As originally planned, the members of the Académie would be in a hierarchy of two grades: first, the composers and singers, known as the professionnels, and after that, the gentleman listeners, known as the auditeurs, who were also to provide financial backing for the enterprise. Aside from this small group of aristocrats, no one else was invited. The concerts took place at Baïf's house in Paris: Charles IX himself, who provided much of the patronage, was often present.

Some of the house rules have been recorded. There was to be no talking, or disturbances of any kind, during the singing, and anyone who came in late had to wait until the end of a piece to be seated – rather like modern concert-hall etiquette. Musicians were to rehearse every day, and no music was to be copied or taken away from the area of performance. The music was so closely guarded, at least during the early years of the Académie, that no music of the originating composer – Courville – is known to have survived.

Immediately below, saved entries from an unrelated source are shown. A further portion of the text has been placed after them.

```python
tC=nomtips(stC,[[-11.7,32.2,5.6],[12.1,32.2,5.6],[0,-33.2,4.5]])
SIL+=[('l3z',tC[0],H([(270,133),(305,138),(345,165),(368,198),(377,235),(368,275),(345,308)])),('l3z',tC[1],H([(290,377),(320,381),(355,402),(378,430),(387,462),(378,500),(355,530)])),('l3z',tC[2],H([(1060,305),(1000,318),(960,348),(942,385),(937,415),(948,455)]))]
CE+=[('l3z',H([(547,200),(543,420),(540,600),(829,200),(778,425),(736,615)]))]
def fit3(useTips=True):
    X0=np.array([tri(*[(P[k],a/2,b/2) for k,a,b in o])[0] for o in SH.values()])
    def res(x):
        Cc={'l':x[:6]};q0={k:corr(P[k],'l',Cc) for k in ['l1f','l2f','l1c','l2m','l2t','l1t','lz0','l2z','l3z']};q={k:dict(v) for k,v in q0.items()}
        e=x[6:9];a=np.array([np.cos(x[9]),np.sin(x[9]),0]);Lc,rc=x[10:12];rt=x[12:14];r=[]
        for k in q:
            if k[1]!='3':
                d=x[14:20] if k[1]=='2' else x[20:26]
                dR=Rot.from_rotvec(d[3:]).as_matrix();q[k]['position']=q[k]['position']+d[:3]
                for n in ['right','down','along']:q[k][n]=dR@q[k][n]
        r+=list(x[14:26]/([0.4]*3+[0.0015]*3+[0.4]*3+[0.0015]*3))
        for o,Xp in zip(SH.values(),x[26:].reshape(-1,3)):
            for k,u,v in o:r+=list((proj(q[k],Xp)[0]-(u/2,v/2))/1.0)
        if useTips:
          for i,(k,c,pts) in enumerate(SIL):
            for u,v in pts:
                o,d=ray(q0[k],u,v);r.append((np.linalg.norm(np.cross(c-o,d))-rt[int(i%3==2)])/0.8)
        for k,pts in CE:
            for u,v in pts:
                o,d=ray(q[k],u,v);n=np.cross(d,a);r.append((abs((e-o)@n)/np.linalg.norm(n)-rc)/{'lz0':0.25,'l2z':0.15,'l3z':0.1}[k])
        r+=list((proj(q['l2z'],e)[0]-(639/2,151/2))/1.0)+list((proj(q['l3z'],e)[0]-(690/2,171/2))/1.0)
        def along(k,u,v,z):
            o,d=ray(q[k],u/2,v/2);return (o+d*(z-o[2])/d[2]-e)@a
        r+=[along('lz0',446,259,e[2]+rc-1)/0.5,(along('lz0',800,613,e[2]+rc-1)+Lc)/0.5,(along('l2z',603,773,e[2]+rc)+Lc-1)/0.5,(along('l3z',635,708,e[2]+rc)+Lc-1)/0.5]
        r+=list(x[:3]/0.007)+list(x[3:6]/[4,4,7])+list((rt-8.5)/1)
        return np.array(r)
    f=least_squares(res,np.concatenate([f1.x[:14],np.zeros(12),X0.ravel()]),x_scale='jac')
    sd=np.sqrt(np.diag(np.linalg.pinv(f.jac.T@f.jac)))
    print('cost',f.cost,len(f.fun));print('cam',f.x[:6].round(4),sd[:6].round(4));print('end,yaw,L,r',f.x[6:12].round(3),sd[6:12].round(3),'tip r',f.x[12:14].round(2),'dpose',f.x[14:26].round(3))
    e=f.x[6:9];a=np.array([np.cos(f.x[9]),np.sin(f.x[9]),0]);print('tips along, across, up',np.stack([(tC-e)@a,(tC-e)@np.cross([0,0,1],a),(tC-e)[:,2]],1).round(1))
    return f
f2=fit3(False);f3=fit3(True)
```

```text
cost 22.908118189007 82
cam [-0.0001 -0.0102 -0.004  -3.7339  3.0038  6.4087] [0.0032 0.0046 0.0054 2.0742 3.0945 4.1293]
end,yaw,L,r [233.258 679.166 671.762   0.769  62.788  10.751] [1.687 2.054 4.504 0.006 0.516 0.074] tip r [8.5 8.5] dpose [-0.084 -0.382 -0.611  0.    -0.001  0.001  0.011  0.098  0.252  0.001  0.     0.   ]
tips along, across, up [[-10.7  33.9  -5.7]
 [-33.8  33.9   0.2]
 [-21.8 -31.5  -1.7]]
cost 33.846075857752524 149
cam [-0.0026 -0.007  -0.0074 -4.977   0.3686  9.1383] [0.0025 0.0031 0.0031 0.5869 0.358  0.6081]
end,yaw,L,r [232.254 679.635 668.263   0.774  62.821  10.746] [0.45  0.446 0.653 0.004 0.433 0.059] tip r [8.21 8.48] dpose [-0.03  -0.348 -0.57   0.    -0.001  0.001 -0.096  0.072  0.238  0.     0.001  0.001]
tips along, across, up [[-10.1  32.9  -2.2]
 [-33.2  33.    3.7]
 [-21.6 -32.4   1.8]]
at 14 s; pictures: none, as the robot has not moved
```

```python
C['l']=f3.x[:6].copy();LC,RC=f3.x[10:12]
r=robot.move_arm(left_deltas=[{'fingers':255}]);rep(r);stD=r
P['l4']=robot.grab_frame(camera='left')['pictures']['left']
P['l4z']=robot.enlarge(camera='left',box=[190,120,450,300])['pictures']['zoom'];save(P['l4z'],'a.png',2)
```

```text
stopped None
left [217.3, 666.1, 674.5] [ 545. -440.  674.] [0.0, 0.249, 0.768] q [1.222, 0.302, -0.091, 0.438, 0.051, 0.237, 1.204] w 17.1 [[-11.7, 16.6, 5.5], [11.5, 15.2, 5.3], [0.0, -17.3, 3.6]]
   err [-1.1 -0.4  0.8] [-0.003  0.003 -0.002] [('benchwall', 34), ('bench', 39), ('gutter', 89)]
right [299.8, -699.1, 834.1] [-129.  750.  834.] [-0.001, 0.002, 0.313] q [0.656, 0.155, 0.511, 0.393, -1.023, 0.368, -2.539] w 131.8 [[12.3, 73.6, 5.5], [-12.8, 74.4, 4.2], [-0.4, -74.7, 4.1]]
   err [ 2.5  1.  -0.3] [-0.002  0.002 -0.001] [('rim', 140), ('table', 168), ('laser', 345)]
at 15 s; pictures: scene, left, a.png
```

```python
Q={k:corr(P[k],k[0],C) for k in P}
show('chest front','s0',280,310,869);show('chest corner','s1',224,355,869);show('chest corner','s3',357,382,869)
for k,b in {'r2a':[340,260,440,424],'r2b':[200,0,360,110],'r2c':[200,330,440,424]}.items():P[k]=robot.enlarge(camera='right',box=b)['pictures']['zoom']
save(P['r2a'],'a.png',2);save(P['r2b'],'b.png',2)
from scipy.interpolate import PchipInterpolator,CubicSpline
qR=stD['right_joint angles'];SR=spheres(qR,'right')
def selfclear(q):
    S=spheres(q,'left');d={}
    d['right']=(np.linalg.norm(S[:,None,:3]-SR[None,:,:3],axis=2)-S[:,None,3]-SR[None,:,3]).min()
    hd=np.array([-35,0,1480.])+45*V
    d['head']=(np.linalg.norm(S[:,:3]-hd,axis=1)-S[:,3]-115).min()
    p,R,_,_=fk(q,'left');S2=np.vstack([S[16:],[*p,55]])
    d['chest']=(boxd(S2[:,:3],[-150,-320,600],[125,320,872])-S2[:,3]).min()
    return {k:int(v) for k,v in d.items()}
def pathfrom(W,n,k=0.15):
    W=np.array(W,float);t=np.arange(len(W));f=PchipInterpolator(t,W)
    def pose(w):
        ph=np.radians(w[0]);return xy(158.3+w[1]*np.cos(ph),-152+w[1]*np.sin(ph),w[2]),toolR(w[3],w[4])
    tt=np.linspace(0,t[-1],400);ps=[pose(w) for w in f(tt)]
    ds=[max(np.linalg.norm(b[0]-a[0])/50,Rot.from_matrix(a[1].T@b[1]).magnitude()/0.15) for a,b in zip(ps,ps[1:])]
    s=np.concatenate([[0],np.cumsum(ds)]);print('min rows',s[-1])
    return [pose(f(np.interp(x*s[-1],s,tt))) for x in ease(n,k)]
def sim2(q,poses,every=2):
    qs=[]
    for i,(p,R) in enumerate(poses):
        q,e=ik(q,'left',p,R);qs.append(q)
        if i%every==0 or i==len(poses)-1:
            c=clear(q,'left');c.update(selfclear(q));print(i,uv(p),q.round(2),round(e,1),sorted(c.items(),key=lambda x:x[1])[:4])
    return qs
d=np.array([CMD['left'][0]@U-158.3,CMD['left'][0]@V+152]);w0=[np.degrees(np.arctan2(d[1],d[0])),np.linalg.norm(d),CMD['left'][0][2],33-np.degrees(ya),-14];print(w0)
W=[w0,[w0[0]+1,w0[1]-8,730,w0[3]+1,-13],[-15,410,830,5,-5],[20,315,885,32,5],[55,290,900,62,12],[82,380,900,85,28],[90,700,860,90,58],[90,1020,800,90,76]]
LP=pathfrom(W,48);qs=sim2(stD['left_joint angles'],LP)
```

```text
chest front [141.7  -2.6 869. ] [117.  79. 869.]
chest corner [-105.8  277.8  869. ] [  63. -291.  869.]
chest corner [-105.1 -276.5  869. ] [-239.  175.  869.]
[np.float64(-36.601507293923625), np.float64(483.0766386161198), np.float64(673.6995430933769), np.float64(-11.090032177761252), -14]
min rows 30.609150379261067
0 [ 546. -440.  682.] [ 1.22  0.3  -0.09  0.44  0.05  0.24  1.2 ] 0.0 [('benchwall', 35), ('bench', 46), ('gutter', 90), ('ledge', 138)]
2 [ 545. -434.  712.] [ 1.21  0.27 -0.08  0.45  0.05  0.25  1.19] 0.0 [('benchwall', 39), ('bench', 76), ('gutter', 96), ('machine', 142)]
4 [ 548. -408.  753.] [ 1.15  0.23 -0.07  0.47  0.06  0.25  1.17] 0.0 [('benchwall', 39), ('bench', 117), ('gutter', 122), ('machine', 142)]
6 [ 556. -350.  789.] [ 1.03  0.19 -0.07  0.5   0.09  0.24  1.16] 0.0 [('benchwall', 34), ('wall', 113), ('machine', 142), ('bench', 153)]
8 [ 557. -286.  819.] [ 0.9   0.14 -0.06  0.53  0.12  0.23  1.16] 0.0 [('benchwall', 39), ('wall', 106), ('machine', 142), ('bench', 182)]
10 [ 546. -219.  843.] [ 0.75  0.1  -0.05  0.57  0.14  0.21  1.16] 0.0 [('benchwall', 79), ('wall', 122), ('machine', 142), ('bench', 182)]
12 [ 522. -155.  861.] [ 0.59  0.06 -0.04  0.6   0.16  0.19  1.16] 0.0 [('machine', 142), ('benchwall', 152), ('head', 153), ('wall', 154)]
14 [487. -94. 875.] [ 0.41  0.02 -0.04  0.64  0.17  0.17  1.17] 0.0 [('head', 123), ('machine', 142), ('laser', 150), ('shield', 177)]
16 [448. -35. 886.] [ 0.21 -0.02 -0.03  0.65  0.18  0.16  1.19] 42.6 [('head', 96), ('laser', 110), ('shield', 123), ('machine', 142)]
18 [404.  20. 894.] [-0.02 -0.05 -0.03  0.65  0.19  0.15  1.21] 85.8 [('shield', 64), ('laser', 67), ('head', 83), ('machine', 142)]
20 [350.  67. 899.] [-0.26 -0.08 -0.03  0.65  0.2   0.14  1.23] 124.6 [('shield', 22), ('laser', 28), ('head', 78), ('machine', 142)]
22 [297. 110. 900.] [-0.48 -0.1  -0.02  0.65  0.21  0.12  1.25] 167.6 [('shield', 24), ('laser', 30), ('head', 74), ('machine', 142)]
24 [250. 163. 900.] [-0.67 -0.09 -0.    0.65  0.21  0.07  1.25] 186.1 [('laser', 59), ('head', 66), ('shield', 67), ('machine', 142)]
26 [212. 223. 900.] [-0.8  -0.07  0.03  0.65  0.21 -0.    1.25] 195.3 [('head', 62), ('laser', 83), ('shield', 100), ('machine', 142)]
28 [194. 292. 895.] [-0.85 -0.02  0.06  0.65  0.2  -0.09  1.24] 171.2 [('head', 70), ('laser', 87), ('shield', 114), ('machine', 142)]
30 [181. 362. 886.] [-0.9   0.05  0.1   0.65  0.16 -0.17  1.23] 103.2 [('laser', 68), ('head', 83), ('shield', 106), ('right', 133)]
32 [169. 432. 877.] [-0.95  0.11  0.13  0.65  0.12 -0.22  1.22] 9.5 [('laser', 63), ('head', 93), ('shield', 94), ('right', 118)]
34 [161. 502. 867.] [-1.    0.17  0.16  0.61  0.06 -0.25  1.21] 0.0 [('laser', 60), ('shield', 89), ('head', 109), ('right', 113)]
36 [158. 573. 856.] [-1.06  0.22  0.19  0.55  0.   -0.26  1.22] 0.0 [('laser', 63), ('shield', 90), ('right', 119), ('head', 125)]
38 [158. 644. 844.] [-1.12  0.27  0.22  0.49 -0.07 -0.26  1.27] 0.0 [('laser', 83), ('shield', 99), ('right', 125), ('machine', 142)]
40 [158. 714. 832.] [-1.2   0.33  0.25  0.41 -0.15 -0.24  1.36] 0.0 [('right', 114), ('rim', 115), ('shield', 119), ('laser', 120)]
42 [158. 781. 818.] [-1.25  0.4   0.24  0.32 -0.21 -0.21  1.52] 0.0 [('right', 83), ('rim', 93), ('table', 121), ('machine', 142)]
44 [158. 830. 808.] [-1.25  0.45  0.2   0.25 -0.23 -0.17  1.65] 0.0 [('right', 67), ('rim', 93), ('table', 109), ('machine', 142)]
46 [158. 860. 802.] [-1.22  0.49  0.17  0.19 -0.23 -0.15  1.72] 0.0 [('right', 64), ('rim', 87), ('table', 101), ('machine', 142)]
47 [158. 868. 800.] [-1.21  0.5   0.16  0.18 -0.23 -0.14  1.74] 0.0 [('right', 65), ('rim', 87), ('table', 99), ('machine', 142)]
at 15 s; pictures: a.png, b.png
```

The Académie was short-lived, and probably did not survive after 1573, the year of the death of Charles IX. Another similar group, the Académie du Palais, which met at the Louvre after 1573 with the backing of the new king, Henri III, seemed to carry on some of the work of the previous group, but its aim seems to have been more to debate philosophical issues than to reform humanity through reviving Ancient Greek and Latin poetry and music. The activities, if any, of the original Académie after this time are poorly-documented: while the musicians continued to meet, it is not known if they met in a formal setting, as they had prior to the death of Charles IX. This was during a period of increasing religious turmoil, ending in the fighting in Paris in 1589, and the assassination of the king; associations of humanists such as the Académie, which included both Catholics and Protestants, became increasingly difficult (Baïf, a Catholic, even wrote a sonnet in 1572 praising the St. Bartholomew's Day Massacre; Claude Le Jeune, a Protestant, was nearly murdered during the siege of Paris in 1589).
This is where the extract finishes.